Drugoligowy dream team
Developres został założony w kwietniu 2012 roku, a w II lidze (do której Pogoń "pukała" trzy lata - patrz ramka obok) znalazł się po wykupieniu miejsca od Patrii Sędziszów Małopolski. Z tego klubu przejął kilka zawodniczek, a skład uzupełniła grupa siatkarek głównie z klubów Podkarpacia i Górnego Śląska, często z pierwszoligowym doświadczeniem.

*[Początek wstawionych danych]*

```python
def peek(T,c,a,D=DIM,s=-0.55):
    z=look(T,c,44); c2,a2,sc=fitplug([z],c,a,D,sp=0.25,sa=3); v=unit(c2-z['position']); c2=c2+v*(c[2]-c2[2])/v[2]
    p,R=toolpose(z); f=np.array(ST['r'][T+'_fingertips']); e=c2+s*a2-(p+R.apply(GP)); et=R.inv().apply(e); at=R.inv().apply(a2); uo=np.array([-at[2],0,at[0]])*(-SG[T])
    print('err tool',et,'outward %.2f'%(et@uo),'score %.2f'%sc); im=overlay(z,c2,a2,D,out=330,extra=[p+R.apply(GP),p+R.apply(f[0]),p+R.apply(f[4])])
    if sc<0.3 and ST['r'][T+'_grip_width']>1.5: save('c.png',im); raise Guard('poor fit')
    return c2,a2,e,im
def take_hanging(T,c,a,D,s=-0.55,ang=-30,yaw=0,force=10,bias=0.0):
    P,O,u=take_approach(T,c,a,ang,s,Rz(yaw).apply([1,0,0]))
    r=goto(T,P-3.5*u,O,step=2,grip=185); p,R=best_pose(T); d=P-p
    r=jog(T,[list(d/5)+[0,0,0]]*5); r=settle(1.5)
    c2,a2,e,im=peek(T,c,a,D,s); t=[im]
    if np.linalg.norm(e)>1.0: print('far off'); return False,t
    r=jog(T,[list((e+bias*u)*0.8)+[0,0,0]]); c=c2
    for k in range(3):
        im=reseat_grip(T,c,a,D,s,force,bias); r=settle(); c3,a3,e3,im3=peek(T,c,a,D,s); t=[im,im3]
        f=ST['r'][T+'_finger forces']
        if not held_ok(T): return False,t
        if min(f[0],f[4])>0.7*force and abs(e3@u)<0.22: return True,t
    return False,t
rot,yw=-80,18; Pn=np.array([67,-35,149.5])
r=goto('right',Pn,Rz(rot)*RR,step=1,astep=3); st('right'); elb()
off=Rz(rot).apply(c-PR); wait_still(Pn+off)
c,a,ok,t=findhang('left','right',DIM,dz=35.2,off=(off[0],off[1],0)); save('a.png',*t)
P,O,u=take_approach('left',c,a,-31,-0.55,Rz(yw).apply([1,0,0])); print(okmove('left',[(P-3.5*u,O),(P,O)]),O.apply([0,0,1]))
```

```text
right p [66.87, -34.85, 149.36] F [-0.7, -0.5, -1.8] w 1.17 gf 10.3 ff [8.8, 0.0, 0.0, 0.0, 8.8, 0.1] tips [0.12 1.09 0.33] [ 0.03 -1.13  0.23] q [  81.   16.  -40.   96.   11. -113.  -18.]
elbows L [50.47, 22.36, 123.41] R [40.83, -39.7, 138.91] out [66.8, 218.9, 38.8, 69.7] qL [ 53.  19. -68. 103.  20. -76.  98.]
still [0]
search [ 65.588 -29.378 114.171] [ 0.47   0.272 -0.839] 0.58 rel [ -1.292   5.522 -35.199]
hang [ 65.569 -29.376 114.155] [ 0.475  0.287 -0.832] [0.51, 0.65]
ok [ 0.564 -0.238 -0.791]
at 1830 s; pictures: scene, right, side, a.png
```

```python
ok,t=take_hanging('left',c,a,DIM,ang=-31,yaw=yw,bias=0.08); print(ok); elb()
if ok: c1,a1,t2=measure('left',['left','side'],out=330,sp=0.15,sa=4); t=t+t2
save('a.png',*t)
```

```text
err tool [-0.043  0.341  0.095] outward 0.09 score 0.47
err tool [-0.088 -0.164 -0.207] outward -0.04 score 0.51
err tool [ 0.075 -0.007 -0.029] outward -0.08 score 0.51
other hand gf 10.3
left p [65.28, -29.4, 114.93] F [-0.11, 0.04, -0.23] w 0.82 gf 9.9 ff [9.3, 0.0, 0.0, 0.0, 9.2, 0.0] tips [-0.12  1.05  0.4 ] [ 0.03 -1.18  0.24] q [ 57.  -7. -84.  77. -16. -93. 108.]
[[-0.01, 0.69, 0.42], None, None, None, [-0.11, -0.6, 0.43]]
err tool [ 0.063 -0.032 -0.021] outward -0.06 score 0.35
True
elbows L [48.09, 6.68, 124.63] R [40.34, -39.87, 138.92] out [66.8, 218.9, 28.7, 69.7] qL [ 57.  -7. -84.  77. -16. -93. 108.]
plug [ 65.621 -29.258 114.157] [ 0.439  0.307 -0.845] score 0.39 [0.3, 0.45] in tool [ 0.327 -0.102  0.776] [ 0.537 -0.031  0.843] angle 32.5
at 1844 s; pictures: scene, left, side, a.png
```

Klub jest w drugoligowym towarzystwie prawdziwym potentatem. Jego sponsorzy - poza tytularnym - zostali podzieleni na platynowych, złotych, srebrnych i brązowych. Lista liczy 17 pozycji, w tym takie potęgi jak PGNiG czy Greinplast. W rozgrywkach II ligi rzeszowianki zajęły pierwsze miejsce i dlatego rywalizację z Pogonią rozpoczną we własnej hali.
Grają dla przyjemności
Proszowianki zajęły w sezonie zasadniczym czwarte miejsce, co wypada uznać za duży sukces. Klub działa na zasadach zupełnie amatorskich. Powstał i funkcjonuje od kilkunastu lat dzięki zapałowi Dariusza Pomykalskiego, który jest prezesem, trenerem, kierownikiem drużyny, kierowcą i magazynierem w jednym. Pogoń nie ma nawet własnej prawdziwej siedziby, chyba, że uznać za taką...prywatny dom przy ul. Wiślanej. Zawodniczki grają dla przyjemności, a na mecze - również wyjazdowe - część z nich dojeżdża prywatnymi samochodami. W tej sytuacji walkę Pogoni o awans do I ligi kobiet wypada uznać za ewenement w skali kraju.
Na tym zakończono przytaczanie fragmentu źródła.